Friday, May 30, 2008

Tuesday, May 27, 2008

You did not make me feel better just a little bit ago.


In fact, you made me feel worse.


Thanks a lot.

Friday, May 23, 2008

Ultimate Stress Part Two:
I do have to pay.

I need to get more hours, yes more than 40. Ugh. I am so drained. Boys suck. Best friends suck. Everyone sucks. I want to move out. Actually I want to run away. I am not sure where I would go yet, but I know I am going to leave soon.


Where are you when I really need you? Whatever...

Thursday, May 22, 2008

Ultimate stress part one:

Since I am failing a class I might have to pay the government one grand.

If I fail another class it could be 2 grand.

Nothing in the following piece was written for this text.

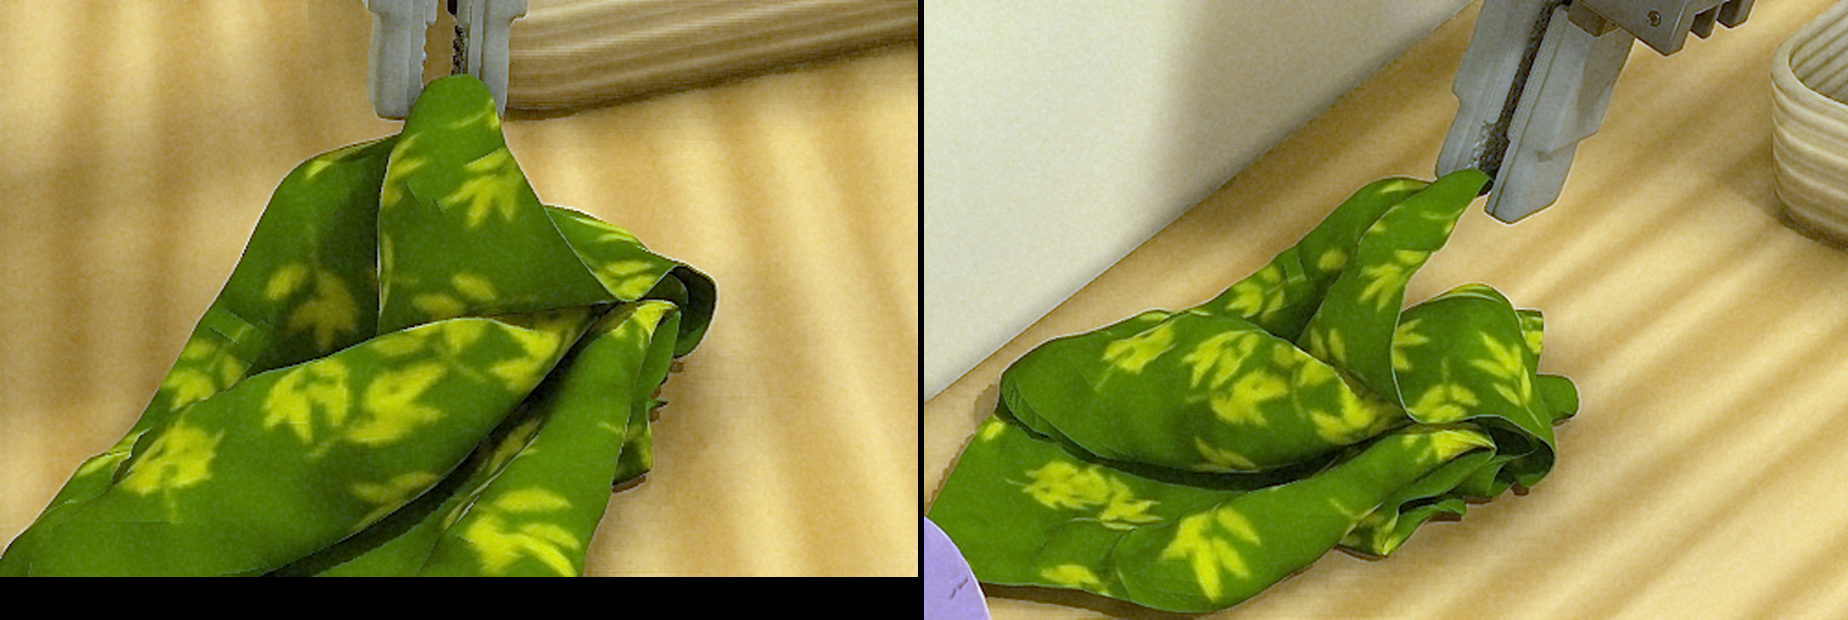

Totally. Fucking. Beautiful.



Now, I just bought food yesterday, but it looks like I am going to have to throw it all out since I have lost my appetite completely. I just have no idea what I am going to do now. I pretty much severed a lot of relationships I had, and I cannot feel anything right now, trust me, I tried.


I just want to sleep...

Wednesday, May 21, 2008



Everything is moving so fast, I can hardly hold on. But what is actually holding me steady? I wouldn't be able to answer.
My body is holding onto the little food I am eating, and it pisses me off. I can go without food for two days so far, which is good. I don't need anyone. I had a date, but it was odd. I had a good one awhile ago, I need to see him again. I am going to get that gym membership this week and also get a tattoo when I get paid. Work is messing me up, but I am making it. Barely. But I am making it.
I am delirious right now, which is why this looks odd. I am kind of bummed with what I have been thinking about (certain people) but I guess I need to accept and do what I have to do. I wish so and so was into me, I think he and I could work out, but I am also seriously down for unrequited like (never love). I can't help it. It is always easier that way.

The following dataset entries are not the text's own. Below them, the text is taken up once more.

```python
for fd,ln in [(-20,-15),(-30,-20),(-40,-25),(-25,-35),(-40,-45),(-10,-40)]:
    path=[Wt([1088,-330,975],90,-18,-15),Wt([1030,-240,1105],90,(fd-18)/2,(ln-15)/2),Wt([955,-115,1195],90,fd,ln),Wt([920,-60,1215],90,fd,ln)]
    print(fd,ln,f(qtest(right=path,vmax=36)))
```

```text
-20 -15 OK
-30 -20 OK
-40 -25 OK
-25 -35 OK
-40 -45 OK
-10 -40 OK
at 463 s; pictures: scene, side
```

I guess I am over you now, took long enough, right? Wrong. I wish it had been shorter. oh well.
I need to shower. Finals tomorrow. Frick, I cannot do this. I am failing 2 classes this semester. I am moving in August and I don't care. You don't. I can tell.

Friday, May 16, 2008





My meal plan this week is mostly water fasting since I have gained weight. ugh.
I am not going to college this coming fall semester.
Mom is okay with me moving, which is odd, but nice. I'd have to talk to Panera about it, but I am sure they would work it out... at least I hope so.
My legs look pretty.

Thursday, May 15, 2008

Wednesday, May 14, 2008

This is why I tell him everything and not you.

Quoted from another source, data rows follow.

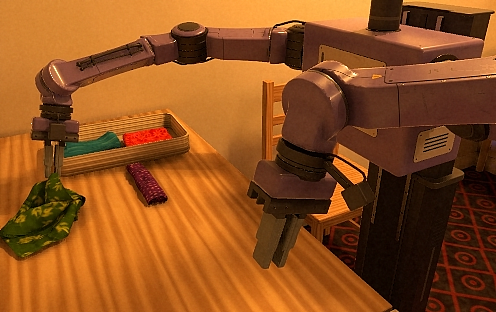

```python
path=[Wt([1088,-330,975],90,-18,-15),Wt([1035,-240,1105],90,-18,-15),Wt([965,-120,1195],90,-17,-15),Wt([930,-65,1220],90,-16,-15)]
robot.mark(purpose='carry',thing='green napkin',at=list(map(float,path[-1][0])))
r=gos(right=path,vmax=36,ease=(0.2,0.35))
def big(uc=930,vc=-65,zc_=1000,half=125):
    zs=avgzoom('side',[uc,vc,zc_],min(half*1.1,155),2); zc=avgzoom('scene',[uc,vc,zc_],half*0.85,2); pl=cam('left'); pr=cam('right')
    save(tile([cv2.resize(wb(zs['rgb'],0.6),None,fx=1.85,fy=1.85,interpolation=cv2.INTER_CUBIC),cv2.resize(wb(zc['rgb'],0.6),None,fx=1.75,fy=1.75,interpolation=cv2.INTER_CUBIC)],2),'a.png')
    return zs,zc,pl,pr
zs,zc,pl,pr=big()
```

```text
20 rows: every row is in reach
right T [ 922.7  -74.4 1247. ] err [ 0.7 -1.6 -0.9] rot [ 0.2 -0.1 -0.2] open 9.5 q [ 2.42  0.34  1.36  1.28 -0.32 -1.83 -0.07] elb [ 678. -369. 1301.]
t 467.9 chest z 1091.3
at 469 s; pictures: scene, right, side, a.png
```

the truth hurts, doesn't it?

Tuesday, May 13, 2008

Sunday, May 11, 2008

Absolution


But I'm afraid this just isn't true anymore.

Saturday, May 10, 2008

Pablo Honey



... even if it only lasts two months.

Thursday, May 8, 2008

Last Splash


random thoughts:


I think my body rejects all kinds of western medication. Sleeping pills keep me awake now. Diet pills make me hungry. energy drinks knock me out. I procrastinate too much. Once again, guys with girlfriends apparently are attracted to me. I haven't slept yet. It is 4:30 in the morning. I haven't even touched my homework either. I don't know what is wrong with me. I am not taking any summer classes. I am getting stressed out. I still feel sort of happy, just annoyed that I keep procrastinating. I feel lonely. I think I miss holding hands. I miss human contact. I mean, I have regular human contact in my everyday life, but I miss a closer feeling. I really like just sleeping with someone. I don't even think we need to be holding each other; sometimes it is just nice to lay with someone. What am I saying? I'm oddly healthy for the way I treat my body. I really hate it, but I won't lie, it is somewhat of an addiction. I need to get better man, I am sick of this. Baby steps... baby steps. Okay, I am going to start my homework now. I hate when finals start to come up. During summer, I want to get good at the banjo, I want to save money and I want to camp SOMEWHERE. I want to feel fresh and warm breezes on my face. I want to read a few books. I want to not sleep alone at least once. I want picnics. I am grateful for the friends and family I have.

Wednesday, May 7, 2008

Volume One

enjoying:

- morning shifts
- potential snuggy bud
- day dreaming
- afternoon naps
- slicing and toasting bagels
- late nights
- good conversations
- cute emails
- cinnamon crunch toasted plain bagels
- Clara samiches
- being busy enough

Monday, May 5, 2008

I got called into work and I am so tired.

Friday, May 2, 2008

Deceiver

I try to open up to you whenever I need help, I just wish you would open up to me, maybe just once. It would make me feel a bit necessary in this friendship.